Friday, July 18, 2008

I saw the light


So finally I came to the conclusion that I am fat. I am 26 years olds. I've had many great looking boyfriends and actually have one righ now. He is beautifull fit, 6 foot tall size 32 jeans and boulging with muscles. Yes, he is one of those people blessed by genetics. The reason why I bring him up however is to portray to you why I had never realized I was fat before. I have always had a very pretty face and an outgoing personality and I guess, yes I can say it an ego that is much bigger that my 5 foot frame. Looking at magazines of other beautiful women never made me feel less than them because I am a photographer and graphic designer, and believe me I can make anyone look like Britney Spears post mental breakdown. ( I could probably get her too look that way now with enough photoshop ;) ) So having had the attention of beautiful men all my life along with the knowledge that actresses are pure photoshop enhancement, and lately avoding mirrors has lead me to believe that I am thin, at least normal/average weight.Anyways, watching the Miss Universe has finally made me come to the conclusion that I am indeed overweight.

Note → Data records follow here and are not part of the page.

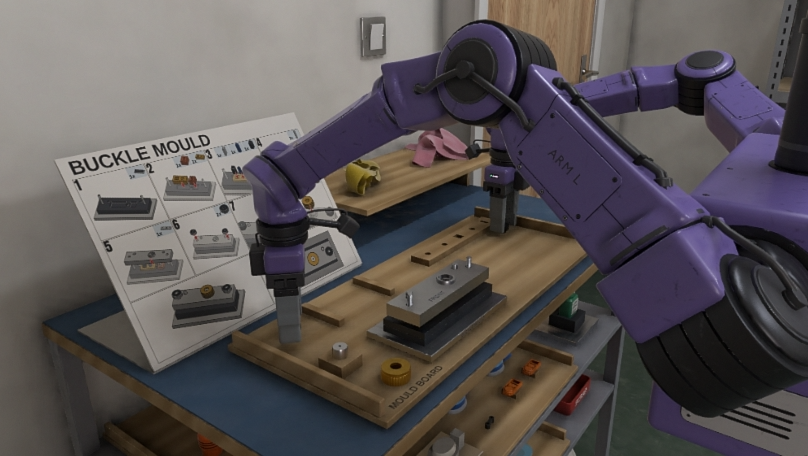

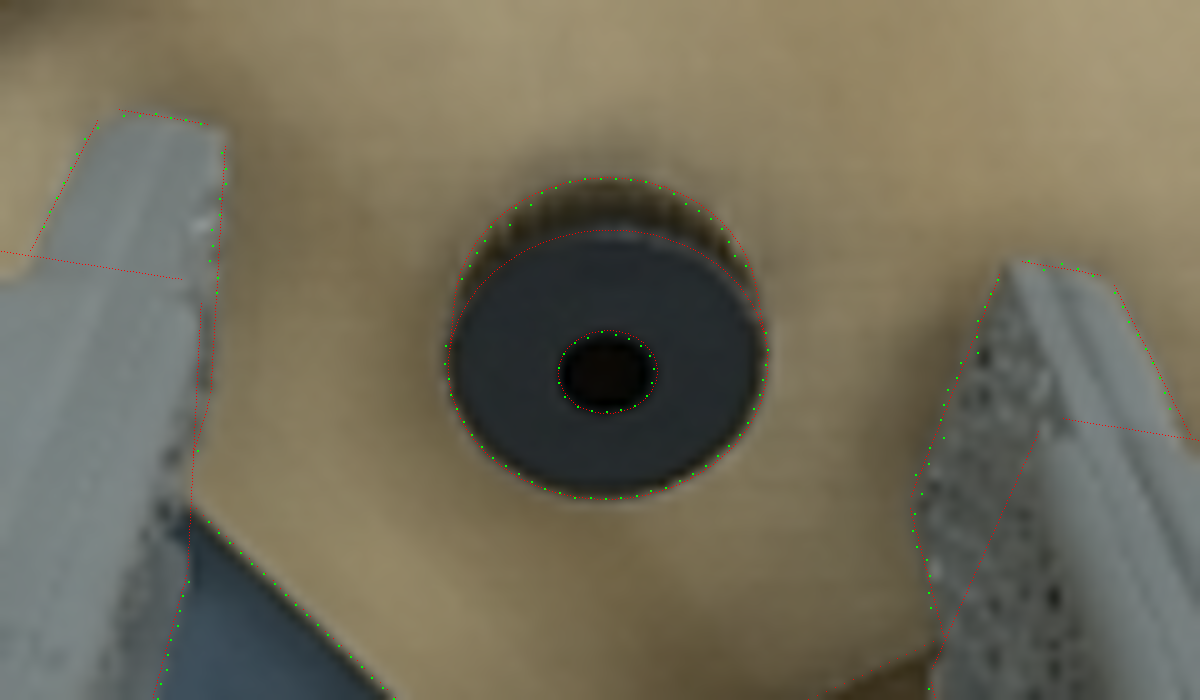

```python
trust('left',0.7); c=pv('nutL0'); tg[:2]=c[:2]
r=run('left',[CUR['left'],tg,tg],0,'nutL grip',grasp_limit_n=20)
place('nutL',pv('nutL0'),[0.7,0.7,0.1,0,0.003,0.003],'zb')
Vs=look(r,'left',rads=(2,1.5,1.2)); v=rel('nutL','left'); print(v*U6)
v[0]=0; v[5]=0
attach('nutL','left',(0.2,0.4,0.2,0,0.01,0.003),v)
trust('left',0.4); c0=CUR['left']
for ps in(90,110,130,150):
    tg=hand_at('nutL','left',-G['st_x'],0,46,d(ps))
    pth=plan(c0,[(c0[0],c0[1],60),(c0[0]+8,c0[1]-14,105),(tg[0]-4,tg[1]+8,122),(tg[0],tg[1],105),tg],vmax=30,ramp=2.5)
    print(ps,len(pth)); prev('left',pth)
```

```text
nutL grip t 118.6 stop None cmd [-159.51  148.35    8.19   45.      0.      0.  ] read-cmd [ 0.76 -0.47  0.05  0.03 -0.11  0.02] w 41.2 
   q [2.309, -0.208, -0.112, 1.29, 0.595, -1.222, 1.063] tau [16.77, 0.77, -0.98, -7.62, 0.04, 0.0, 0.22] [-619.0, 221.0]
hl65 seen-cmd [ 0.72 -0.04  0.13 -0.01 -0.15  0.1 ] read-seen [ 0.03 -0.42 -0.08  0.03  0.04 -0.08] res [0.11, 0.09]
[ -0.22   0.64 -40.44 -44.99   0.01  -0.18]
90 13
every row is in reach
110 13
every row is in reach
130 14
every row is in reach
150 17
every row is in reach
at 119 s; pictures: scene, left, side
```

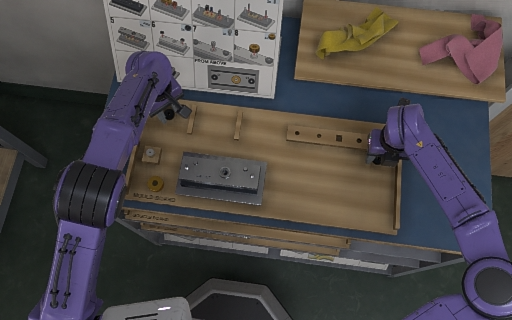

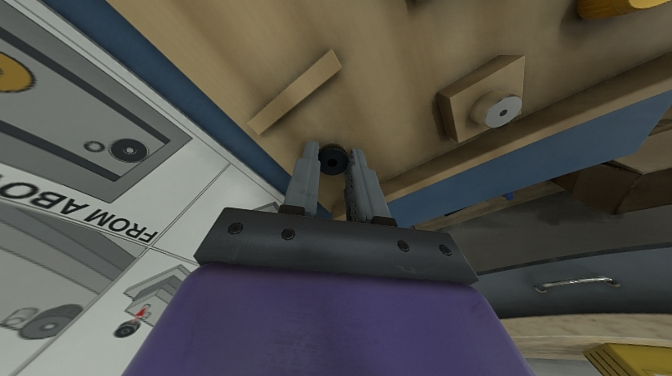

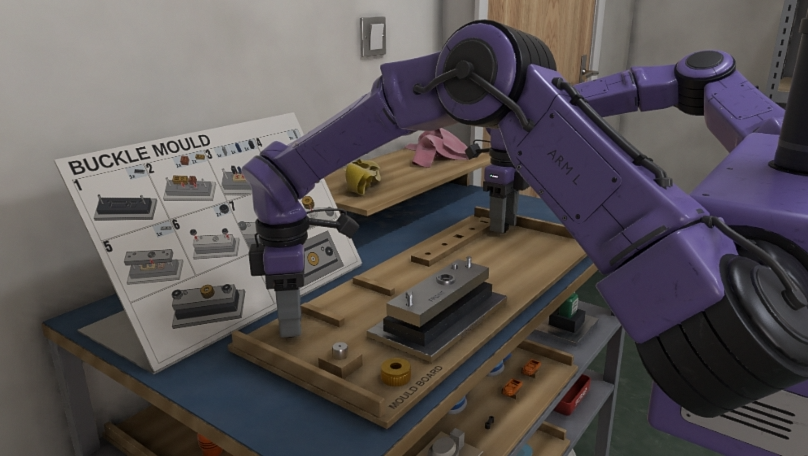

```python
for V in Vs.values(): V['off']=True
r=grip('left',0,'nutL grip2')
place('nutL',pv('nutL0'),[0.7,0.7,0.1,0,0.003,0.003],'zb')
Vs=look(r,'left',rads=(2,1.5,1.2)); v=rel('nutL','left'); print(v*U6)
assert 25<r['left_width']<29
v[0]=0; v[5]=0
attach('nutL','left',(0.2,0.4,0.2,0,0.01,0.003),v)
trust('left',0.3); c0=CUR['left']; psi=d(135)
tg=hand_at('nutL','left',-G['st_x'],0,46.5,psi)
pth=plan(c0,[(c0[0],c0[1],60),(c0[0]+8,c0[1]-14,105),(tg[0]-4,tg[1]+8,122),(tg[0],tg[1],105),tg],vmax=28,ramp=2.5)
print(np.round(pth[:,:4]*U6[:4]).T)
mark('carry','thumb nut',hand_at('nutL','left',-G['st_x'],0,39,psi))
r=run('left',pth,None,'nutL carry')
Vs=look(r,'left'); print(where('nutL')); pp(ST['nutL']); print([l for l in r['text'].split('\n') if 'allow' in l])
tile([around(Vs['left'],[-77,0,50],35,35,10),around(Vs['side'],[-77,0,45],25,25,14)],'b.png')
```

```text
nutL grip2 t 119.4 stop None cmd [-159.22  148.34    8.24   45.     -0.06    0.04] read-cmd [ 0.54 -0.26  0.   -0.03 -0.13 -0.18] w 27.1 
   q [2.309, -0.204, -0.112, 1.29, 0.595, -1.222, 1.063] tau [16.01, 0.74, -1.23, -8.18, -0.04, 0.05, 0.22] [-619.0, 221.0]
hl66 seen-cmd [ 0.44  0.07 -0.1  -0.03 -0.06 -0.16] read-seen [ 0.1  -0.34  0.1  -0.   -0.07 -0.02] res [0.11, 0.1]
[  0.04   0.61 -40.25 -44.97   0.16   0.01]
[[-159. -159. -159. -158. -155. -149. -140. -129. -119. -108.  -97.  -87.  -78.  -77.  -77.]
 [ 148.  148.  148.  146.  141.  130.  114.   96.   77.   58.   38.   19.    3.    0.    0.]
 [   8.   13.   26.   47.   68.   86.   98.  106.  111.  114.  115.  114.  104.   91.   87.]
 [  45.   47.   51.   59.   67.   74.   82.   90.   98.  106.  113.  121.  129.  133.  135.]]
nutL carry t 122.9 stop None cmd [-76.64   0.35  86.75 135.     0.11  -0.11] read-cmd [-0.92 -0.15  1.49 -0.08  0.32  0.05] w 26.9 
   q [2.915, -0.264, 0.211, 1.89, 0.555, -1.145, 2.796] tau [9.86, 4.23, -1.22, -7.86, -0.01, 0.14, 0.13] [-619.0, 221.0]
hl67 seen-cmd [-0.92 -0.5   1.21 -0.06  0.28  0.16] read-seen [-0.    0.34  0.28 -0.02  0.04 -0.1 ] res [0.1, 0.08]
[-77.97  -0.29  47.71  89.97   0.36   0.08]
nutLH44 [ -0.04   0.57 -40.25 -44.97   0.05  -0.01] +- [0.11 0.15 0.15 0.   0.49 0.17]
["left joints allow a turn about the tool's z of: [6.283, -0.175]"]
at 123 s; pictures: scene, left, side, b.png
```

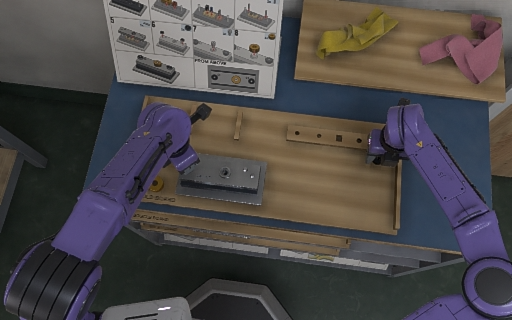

Notice what is the only thing all the most beautifull women in the universe have in common? Their very thin bodies. They have big noses, small noses, blonde hair, brown hair, big eyes, long faces, short necks, whatever. The only thing that ties all beauty queens together is their weight.Having always thought of myself as a beautiful women this has started bothering me very much. And yes don't get me wrong I know all about the empowering of plus sized women and all that crap, I get it whatever. But if all that where true why is it that Miss Universe 2008 Dayana Mendoza reminds me of skeletor and everyone thinks she is gorgeous?Have I had a warped view of beauty all this time or does the world?anyways in view of this I have decided to loose 36 pounds, I want to weight 100 lbs.Or less. I have dieted many times in my life but I have never been a skinny girl. NOw I want to be a skinny girl. That is what I want and hopefully will achieve it and be able to push myself, that is the reason why I decided to document my struggle with this blog!